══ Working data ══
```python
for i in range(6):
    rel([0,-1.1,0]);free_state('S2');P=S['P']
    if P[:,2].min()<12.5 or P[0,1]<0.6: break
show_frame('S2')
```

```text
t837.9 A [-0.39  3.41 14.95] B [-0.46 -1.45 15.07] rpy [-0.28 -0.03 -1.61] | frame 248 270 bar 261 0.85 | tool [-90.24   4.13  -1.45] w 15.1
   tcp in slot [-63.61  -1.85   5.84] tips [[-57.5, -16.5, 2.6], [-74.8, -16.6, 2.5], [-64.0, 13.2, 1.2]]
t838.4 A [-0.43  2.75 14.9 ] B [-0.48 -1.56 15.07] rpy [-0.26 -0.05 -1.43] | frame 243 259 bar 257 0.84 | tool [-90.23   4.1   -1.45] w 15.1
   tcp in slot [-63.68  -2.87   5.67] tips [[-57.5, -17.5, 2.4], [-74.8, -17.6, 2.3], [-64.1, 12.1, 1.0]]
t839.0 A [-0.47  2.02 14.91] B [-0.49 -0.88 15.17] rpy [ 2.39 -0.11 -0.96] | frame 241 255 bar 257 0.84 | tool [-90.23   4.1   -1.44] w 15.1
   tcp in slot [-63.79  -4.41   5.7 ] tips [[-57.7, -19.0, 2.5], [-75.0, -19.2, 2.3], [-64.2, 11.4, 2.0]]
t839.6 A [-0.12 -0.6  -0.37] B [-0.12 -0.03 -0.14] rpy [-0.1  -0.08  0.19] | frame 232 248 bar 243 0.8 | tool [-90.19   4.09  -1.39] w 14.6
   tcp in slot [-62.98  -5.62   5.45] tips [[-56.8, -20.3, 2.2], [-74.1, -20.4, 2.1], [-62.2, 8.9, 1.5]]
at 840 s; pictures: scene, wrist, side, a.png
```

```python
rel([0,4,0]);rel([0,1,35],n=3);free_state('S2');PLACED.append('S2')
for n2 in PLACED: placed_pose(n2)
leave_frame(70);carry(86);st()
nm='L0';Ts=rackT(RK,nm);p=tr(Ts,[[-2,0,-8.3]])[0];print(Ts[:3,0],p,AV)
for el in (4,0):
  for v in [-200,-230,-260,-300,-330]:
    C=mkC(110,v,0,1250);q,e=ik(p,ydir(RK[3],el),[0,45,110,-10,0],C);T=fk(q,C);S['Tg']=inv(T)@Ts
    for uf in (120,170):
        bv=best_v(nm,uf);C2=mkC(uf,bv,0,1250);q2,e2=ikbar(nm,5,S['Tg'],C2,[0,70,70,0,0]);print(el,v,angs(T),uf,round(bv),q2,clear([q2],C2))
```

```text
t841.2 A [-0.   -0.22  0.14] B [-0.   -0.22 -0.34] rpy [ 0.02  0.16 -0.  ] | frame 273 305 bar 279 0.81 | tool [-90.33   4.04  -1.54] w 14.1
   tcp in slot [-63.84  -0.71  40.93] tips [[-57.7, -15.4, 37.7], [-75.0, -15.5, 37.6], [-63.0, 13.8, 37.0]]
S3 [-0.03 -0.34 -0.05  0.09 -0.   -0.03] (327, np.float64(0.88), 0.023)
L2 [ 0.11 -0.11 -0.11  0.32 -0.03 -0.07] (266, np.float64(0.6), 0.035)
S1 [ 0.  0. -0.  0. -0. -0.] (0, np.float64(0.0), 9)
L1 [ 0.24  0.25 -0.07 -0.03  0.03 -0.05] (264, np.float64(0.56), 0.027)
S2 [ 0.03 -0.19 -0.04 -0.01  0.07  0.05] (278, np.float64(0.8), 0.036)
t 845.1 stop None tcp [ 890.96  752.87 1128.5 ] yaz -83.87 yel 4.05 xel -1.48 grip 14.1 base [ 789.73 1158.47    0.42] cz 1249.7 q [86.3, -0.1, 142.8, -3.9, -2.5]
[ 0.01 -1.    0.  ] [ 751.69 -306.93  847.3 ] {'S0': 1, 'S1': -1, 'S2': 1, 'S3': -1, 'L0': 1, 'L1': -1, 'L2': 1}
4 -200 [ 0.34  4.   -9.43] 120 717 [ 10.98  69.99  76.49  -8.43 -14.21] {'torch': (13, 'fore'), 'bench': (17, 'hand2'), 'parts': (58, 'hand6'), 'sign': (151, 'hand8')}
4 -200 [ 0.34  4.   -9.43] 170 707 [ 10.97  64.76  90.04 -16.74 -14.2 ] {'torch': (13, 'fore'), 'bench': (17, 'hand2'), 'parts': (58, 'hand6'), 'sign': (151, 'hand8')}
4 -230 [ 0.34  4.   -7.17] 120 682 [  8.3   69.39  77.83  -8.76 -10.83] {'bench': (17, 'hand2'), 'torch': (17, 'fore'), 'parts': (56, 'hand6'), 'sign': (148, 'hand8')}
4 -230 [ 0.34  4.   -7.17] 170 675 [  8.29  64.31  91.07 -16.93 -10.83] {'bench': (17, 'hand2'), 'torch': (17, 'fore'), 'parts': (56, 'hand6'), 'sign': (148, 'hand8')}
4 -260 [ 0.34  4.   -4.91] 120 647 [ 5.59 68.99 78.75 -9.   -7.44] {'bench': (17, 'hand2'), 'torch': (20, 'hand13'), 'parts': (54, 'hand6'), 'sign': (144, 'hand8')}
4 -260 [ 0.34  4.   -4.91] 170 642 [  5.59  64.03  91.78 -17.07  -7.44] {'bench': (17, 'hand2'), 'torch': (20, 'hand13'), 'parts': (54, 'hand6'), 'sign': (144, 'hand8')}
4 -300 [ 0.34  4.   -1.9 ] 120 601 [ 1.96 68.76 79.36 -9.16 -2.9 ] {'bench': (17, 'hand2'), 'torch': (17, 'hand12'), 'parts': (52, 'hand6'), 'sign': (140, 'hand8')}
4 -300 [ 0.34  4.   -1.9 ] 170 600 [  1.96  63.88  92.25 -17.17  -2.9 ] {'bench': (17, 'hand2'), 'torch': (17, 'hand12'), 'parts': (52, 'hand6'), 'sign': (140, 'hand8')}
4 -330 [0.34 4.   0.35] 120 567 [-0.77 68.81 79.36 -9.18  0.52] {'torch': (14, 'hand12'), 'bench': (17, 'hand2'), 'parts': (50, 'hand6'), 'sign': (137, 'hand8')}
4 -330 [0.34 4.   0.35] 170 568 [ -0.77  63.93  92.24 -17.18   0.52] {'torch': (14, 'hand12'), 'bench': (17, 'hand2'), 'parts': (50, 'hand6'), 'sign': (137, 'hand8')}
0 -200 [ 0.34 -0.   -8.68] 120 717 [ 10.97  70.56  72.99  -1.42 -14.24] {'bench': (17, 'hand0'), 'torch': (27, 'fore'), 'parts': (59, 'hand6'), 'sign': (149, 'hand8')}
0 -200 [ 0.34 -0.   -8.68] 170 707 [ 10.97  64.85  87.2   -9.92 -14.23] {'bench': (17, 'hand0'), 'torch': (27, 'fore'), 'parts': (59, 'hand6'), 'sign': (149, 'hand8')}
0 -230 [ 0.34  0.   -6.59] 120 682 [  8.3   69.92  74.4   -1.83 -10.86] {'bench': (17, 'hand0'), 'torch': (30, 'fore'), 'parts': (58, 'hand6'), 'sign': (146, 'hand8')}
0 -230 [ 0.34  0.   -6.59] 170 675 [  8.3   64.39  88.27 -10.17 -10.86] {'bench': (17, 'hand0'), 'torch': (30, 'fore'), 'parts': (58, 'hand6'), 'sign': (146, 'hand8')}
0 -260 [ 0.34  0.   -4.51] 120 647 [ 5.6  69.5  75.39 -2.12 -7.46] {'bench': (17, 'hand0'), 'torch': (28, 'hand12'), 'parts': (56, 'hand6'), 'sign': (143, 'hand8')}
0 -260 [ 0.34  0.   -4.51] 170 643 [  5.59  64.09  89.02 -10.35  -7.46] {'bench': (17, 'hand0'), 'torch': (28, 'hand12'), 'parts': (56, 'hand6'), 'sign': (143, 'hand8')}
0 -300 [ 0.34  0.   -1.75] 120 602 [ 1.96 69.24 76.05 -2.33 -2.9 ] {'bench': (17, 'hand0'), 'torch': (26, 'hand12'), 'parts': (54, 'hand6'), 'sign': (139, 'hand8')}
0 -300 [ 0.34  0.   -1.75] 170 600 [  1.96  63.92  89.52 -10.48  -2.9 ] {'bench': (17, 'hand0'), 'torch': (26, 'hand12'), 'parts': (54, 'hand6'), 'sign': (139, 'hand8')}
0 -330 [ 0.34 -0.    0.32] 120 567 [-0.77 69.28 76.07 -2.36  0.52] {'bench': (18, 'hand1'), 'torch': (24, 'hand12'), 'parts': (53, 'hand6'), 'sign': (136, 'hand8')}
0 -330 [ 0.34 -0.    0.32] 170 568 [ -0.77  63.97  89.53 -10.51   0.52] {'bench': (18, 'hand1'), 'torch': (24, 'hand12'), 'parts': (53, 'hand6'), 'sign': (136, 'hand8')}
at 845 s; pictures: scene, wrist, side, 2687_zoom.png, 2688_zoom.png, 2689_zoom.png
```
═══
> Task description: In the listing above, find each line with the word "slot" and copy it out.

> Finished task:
   tcp in slot [-63.61  -1.85   5.84] tips [[-57.5, -16.5, 2.6], [-74.8, -16.6, 2.5], [-64.0, 13.2, 1.2]]
   tcp in slot [-63.68  -2.87   5.67] tips [[-57.5, -17.5, 2.4], [-74.8, -17.6, 2.3], [-64.1, 12.1, 1.0]]
   tcp in slot [-63.79  -4.41   5.7 ] tips [[-57.7, -19.0, 2.5], [-75.0, -19.2, 2.3], [-64.2, 11.4, 2.0]]
   tcp in slot [-62.98  -5.62   5.45] tips [[-56.8, -20.3, 2.2], [-74.1, -20.4, 2.1], [-62.2, 8.9, 1.5]]
   tcp in slot [-63.84  -0.71  40.93] tips [[-57.7, -15.4, 37.7], [-75.0, -15.5, 37.6], [-63.0, 13.8, 37.0]]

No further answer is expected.